Teherán (Irán), 1984 Shirin Sabahi

La artista iraní, residente en Berlín, regresa al Museo de Arte Contemporáneo de Teherán, institución inaugurada en las vísperas del golpe de estado de 1979, que creó en Irán el régimen de los ayatolás. Shirin Sabahi, galardonada con el Premio de Arte Contemporáneo Magic of Persia, presenta en el Centro Botín una instalación compuesta por dos cortometrajes que realizó en colaboración con Noriyuki Haraguchi, al que invito a restaurar su obra 'Matter and Mind', una escultura monumental que consiste en un tanque de acero lleno de aceite de motor de desecho y que se instaló en el Museo de Arte Contemporáneo de Teherán. El trabajo de la artista iraní aborda «la materialidad del tiempo explorando las representaciones del pasado en el momento presente a partir de imágenes fotográficas y fílmicas circulantes».

Madrid, 1991 Blanca Ulloa

Formada en la facultad de Bellas Artes de la Universidad Complutense, ha disfrutado de una beca en la Universidad de Nueva York, en el programa de Performance Studies. Ulloa es una artista visual preocupada por las relaciones existentes entre sujeto, tiempo y espacio, así como por los márgenes en los que se elaboran la ficción y la realidad. En Itinerarios XXV, la artista reflexiona «sobre el estatus del espacio expositivo como locus potencial, más que para la exhibición de objetos para la acción, y también sobre el estatuto del objeto como rastro de una acción». Su narrativa es de base temporal, con lo que también se plantea la idea del tiempo como medio en el arte contemporáneo. Su propuesta para esta exposición se concretiza en una instalación en la que se mostrará una proyección con fragmentos audiovisuales y tres piezas de texto presentadas sobre otras tantas sillas, a disposición del público para su lectura en sala, todo ello con carácter performativo y experimental.El trabajo de la artista busca explorar «la imagen de la relación cuerpo-objeto, proponiendo formas de descargar sus significados, de transformarlos, suspenderlos o saturarlos».

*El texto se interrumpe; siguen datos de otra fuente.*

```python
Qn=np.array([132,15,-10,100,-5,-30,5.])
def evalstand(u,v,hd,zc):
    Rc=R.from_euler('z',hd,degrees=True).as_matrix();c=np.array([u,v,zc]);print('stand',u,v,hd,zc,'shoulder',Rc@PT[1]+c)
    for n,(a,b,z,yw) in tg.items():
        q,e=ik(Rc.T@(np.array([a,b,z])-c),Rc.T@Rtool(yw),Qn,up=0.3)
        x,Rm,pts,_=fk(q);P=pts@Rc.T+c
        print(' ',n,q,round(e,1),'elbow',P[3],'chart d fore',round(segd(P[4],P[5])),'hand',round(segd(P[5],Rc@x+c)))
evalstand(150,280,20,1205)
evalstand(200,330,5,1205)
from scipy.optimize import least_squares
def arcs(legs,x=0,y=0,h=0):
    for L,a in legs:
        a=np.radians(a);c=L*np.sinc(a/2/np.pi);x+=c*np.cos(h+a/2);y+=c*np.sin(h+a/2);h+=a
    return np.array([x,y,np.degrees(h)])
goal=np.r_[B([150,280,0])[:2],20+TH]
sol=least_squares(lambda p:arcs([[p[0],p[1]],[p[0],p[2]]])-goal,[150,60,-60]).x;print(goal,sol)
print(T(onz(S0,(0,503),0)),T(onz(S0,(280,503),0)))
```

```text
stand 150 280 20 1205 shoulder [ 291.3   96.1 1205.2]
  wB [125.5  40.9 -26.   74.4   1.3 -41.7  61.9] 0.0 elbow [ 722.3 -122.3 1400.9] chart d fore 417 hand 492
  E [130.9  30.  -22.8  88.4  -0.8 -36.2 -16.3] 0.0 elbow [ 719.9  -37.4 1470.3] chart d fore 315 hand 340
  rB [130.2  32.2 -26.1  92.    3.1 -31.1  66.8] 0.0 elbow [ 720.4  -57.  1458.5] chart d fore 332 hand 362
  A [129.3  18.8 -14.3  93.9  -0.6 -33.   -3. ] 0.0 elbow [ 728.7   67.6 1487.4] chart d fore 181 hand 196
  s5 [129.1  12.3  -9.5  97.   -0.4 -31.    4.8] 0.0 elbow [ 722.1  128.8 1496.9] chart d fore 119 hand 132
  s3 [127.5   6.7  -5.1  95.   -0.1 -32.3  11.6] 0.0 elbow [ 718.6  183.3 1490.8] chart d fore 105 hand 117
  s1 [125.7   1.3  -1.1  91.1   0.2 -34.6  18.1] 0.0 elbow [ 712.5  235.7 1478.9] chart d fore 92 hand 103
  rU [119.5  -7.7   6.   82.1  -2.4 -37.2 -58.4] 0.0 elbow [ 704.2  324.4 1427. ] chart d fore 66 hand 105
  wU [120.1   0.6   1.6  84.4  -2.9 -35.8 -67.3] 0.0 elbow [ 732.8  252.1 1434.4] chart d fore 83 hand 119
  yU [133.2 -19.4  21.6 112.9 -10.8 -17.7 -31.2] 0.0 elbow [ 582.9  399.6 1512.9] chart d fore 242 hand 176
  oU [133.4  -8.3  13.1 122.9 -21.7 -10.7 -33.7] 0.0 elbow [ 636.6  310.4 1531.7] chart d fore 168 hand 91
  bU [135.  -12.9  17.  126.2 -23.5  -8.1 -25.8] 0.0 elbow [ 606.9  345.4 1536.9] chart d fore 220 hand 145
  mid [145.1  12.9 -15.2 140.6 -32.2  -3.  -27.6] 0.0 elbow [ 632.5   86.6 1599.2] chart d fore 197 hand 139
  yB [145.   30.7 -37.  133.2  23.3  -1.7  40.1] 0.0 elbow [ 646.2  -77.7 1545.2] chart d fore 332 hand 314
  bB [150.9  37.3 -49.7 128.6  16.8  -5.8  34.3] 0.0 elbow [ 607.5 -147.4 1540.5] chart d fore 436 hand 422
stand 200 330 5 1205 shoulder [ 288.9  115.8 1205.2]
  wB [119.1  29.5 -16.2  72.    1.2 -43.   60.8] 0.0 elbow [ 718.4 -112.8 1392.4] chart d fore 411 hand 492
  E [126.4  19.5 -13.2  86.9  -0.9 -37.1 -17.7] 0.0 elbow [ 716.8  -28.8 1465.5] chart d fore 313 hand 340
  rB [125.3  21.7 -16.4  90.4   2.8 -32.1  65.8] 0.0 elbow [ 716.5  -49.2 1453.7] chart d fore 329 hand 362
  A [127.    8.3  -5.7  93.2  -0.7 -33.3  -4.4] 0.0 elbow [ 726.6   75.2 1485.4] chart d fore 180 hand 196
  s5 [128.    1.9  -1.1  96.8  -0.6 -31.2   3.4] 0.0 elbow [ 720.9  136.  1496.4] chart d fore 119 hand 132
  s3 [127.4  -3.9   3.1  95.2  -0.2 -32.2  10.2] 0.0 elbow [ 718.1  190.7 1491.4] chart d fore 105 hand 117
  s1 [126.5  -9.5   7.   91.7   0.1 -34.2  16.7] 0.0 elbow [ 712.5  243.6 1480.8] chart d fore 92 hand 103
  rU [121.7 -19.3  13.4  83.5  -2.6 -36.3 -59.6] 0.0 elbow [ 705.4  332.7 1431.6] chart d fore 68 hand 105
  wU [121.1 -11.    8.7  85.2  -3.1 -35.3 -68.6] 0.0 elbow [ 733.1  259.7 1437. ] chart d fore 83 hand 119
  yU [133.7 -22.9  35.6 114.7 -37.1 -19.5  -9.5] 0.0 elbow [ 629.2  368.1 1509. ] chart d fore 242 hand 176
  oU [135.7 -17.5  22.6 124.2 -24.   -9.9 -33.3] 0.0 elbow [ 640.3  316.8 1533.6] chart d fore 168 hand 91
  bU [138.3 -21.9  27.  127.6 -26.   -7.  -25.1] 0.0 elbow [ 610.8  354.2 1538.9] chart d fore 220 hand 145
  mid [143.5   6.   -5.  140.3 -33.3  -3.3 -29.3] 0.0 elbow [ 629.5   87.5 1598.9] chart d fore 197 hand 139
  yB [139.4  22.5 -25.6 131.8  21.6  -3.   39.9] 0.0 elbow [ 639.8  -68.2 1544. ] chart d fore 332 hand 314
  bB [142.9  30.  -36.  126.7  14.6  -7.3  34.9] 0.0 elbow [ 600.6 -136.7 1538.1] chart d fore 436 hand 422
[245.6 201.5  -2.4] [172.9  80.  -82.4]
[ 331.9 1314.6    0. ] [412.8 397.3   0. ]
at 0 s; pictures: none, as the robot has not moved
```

La Habana, 1985 | Camagüey (Cuba), 1971 Celia-Yunior & Henry Eric Hernández

Explorando un tema de ramificaciones sociohistóricas, han investigado en 'Bendita Prisión' la historia de un edificio en Güines (Cuba), que en otro tiempo fue prisión, luego mercado y, recientemente, refugio para personas que han perdido sus hogares a consecuencia de un huracán. La obra que presentan en Santander es una nueva colaboración dentro de la prolífica producción artística que mantienen desde hace años estos dos artistas cubanos. El audiovisual, la instalación de vídeo y otras formas de documentación, les ayuda a utilizar el arte no sólo como lenguaje sino también como método de observación subjetivo. Con el asesoramiento del historiador y arqueólogo Hugo Camejo Zamora, la instalación la componen una serie de peanas donde se muestran documentos y objetos, además de tres vídeos. Para los artistas hay un problema de «velocidad entre las necesidades de cualquier ser humano y las estructuras que están establecidas para administrarlas». Es por eso que se interesan por las formas de administración de la vida en la sociedad y cómo el individuo reformula esos dispositivos para ponerlos a su favor.

Becas de Artes Plásticas de la Fundación Botín

El ciclo de exposiciones 'Itinerarios' es fruto del trabajo desarrollado por los artistas durante el período de disfrute de las Becas de Artes Plásticas de la Fundación , unas investigaciones que durante los últimos veinticinco, quedan plasmadas en un catálogo a modo de expositor de los distintos proyectos.

El programa de Becas de Artes Plásticas impulsa la formación, la investigación y el desarrollo de proyectos de creadores internacionales. Desde sus inicios en 1993, esta iniciativa ha servido para descubrir y apoyar la carrera de cientos artistas, algunos de los cuales gozan ya de gran reconocimiento. A lo largo del mes de febrero se abrirá una nueva convocatoria para solicitar una Beca.